Standard container runtimes share a host kernel. For build systems, this was a tradeoff the industry accepted, though the same argument applies there too. For autonomous agents that make arbitrary tool calls, write to filesystems, and initiate network requests based on non-deterministic reasoning, shared-kernel isolation is unambiguously insufficient. You need hardware-level boundaries that contain the workload even if the kernel is compromised. For autonomous agents that make arbitrary tool calls, write to filesystems, and initiate network requests based on non-deterministic reasoning, shared-kernel isolation isn't enough. You need hardware-level boundaries that contain the workload even if the kernel is compromised.

This is the problem we're solving at Edera. Hardware-isolated zones, orchestrated through Kubernetes, with the ephemeral and isolated properties that agent workloads require. Combined with scoped network policy the environment becomes hermetic: the agent can only reach what you explicitly allow. Each agent runs in its own micro-VM with its own kernel, not a shared namespace, not a cgroup boundary, but an actual hardware isolation boundary. The container API stays the same. The security model changes fundamentally.
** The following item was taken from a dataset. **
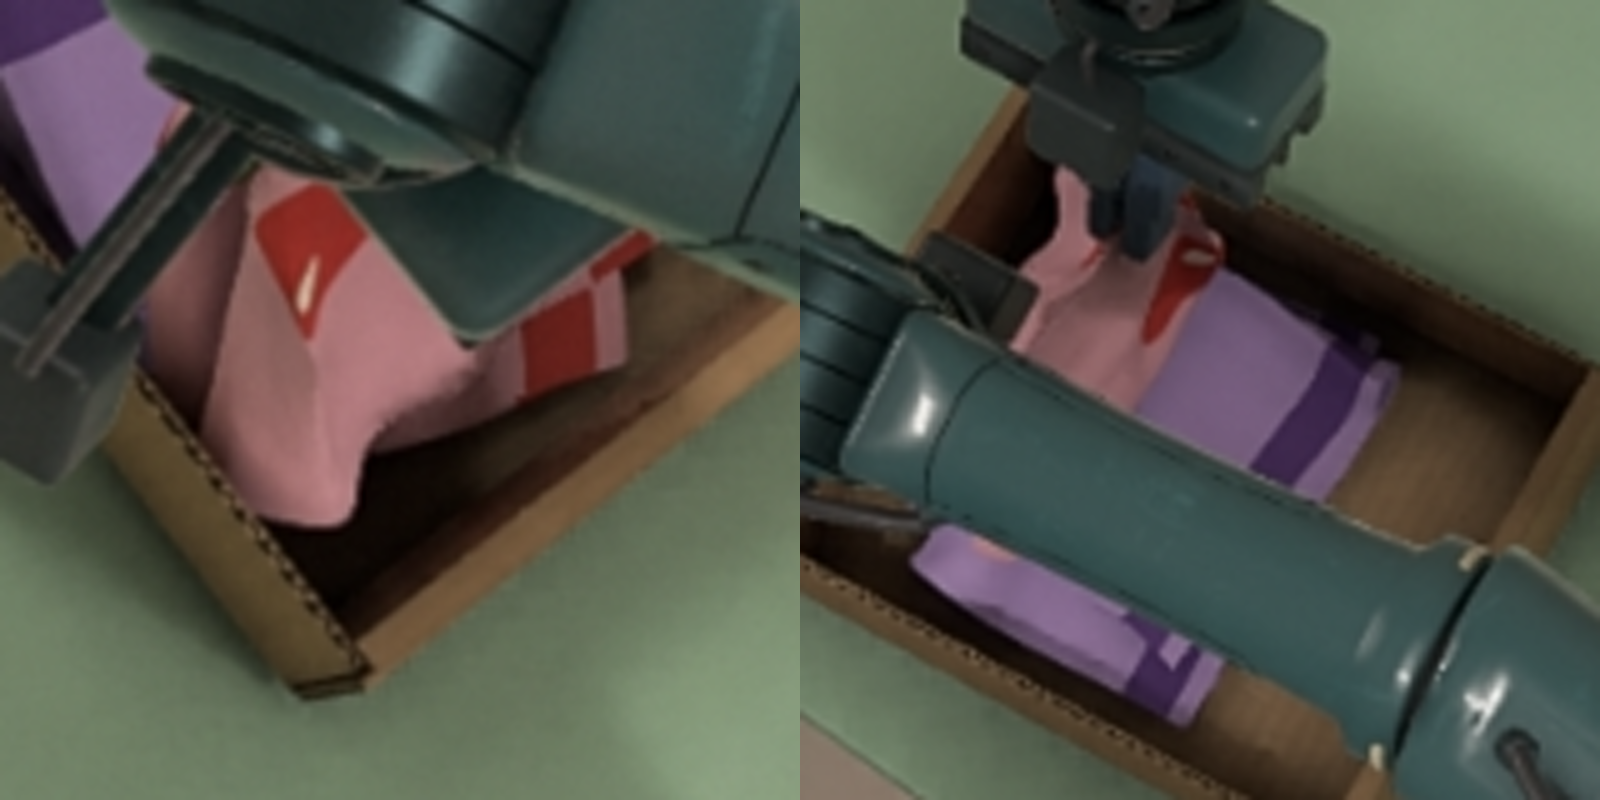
The Environment Is the Supply Chain

Your laptop runs a hundred things that have nothing to do with the software supply chain, and every one of them can influence it. The agent shouldn't be one of them. Move it to infrastructure where it runs with scoped credentials, bounded network access, centralized logging, and a filesystem that gets destroyed when the session ends.

This pattern has been proven at the largest engineering organizations in the world for over a decade. What's new is the urgency. AI agents have made the developer workstation the most over-privileged, under-monitored node in your infrastructure. And unlike a human developer, the agent doesn't just make mistakes you can predict, it makes mistakes you can't enumerate.
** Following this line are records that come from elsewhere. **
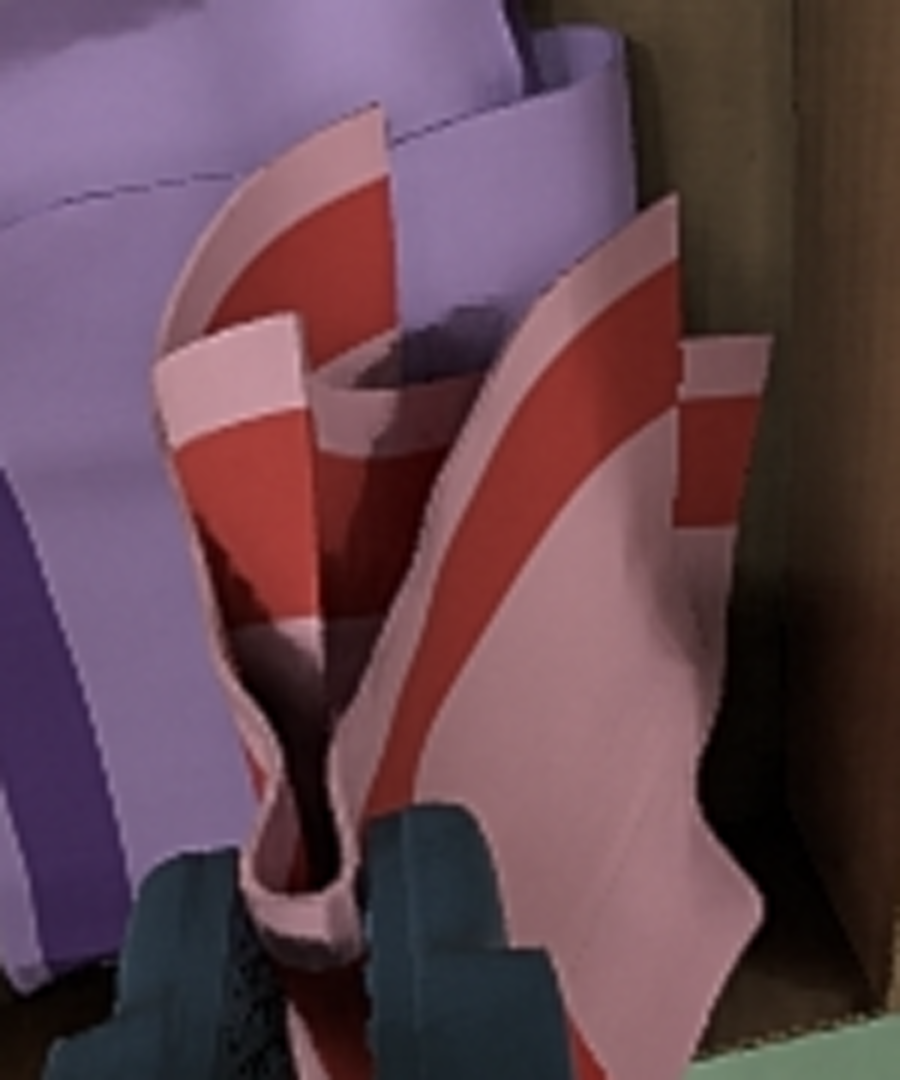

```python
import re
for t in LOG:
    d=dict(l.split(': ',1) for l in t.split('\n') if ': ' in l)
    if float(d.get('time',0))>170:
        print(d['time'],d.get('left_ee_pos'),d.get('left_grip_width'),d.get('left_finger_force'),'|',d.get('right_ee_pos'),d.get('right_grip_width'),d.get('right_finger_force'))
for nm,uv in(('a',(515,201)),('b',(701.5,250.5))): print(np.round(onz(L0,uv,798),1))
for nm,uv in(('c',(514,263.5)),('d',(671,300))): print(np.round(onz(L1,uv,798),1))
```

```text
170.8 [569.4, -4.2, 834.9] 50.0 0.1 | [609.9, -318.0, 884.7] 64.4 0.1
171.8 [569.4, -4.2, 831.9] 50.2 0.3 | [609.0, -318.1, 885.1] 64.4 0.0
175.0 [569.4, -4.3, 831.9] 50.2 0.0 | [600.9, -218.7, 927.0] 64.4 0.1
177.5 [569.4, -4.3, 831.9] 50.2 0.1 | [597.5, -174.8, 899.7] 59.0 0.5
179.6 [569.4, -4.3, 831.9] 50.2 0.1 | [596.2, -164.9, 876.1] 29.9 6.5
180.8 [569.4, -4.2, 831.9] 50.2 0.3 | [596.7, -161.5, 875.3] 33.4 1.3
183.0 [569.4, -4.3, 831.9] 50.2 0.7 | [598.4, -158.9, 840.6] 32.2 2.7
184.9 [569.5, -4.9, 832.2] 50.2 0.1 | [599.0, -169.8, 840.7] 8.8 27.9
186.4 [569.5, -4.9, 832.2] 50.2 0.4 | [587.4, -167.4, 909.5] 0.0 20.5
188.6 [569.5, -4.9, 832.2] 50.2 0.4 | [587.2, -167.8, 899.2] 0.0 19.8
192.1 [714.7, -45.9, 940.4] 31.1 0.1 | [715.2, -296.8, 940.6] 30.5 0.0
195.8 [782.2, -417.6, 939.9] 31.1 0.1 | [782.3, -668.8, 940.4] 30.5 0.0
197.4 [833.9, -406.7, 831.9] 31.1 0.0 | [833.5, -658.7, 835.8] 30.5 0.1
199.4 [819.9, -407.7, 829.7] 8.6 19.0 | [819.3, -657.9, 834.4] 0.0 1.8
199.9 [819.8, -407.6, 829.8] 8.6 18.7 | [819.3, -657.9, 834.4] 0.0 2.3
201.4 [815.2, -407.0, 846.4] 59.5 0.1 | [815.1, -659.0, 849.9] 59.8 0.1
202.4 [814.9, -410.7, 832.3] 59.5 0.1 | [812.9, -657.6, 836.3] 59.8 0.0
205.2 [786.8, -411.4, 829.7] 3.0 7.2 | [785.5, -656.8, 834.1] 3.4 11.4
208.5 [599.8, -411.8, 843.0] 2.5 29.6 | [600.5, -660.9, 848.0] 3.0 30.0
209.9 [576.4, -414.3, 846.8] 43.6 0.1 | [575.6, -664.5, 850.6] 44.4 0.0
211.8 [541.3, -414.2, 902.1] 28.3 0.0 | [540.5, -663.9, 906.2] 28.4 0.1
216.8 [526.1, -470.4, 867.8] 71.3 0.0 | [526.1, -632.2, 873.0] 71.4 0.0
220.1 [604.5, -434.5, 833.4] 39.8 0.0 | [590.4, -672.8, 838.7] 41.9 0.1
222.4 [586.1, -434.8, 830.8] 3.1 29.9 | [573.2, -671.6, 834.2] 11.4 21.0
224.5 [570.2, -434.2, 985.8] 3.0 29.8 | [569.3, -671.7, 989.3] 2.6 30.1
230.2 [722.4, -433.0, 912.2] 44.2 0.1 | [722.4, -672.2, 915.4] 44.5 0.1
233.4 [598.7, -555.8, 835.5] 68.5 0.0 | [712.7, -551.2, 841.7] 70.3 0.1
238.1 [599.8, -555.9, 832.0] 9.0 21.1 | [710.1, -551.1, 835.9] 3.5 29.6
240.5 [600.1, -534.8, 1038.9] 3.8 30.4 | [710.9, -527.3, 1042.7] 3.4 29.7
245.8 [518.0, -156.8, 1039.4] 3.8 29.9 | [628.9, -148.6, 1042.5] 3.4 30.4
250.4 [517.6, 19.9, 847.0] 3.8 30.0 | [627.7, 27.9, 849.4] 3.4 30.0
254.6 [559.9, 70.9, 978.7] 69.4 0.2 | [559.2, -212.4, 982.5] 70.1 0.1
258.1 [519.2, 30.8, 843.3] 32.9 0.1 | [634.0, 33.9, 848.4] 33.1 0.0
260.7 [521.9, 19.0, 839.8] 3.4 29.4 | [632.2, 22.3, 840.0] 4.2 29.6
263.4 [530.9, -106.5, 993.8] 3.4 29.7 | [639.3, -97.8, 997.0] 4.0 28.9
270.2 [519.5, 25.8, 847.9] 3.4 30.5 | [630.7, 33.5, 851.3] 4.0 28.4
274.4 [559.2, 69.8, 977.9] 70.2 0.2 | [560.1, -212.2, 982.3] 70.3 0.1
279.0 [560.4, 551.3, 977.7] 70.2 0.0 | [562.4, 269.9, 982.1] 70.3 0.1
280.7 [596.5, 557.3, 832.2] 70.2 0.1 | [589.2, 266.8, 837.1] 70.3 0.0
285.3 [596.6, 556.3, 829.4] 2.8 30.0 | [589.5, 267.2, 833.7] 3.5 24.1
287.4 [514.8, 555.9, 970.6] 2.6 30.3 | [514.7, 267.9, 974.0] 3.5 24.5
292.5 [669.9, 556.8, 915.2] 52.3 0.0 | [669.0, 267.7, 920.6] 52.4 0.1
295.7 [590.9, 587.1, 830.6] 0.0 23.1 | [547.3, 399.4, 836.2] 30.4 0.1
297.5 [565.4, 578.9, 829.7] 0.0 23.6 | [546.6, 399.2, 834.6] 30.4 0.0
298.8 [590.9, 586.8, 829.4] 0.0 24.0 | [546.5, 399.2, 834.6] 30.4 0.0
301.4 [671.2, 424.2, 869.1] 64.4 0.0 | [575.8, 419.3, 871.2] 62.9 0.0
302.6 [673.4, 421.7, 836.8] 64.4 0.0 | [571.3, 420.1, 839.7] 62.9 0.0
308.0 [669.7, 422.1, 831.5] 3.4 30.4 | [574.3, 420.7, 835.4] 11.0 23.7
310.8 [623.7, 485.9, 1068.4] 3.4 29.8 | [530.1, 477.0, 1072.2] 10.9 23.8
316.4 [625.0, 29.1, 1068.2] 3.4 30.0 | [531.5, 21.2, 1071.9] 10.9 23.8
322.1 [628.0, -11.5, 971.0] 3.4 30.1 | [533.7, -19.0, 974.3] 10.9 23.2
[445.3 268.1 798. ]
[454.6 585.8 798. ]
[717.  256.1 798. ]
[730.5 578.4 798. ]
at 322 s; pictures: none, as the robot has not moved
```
We learned this lesson with build systems. We wrote it down and we called it SLSA. It's time to apply the same thinking to the environment where software is actually being written.

The agent's execution environment is the supply chain. Trust it accordingly.

FAQ

Does moving AI agents off the developer laptop add latency? 
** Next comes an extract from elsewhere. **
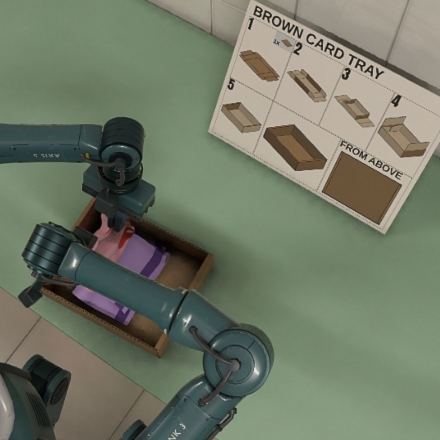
No. The LLM inference already runs remotely on Anthropic's or OpenAI's infrastructure. Moving the orchestration layer into a managed container does not add meaningful latency to a workflow already bottlenecked on API round-trips.

What is the difference between sandboxing an AI agent on a laptop versus running it on managed infrastructure? 

Local sandboxing improves process-level containment but does not eliminate credential exposure, accumulated session state, or the absence of centralized audit logging. Managed infrastructure provides ephemeral environments, scoped credentials injected at runtime, network policy enforced at the workload level, and tamper-resistant audit trails by default.

Why does SLSA apply to AI agent environments? 

SLSA requires isolated, ephemeral build environments because a compromised build system produces untrustworthy artifacts. AI agents write production code using the same credentials and filesystem context as their host environment. The supply chain risk is structurally identical.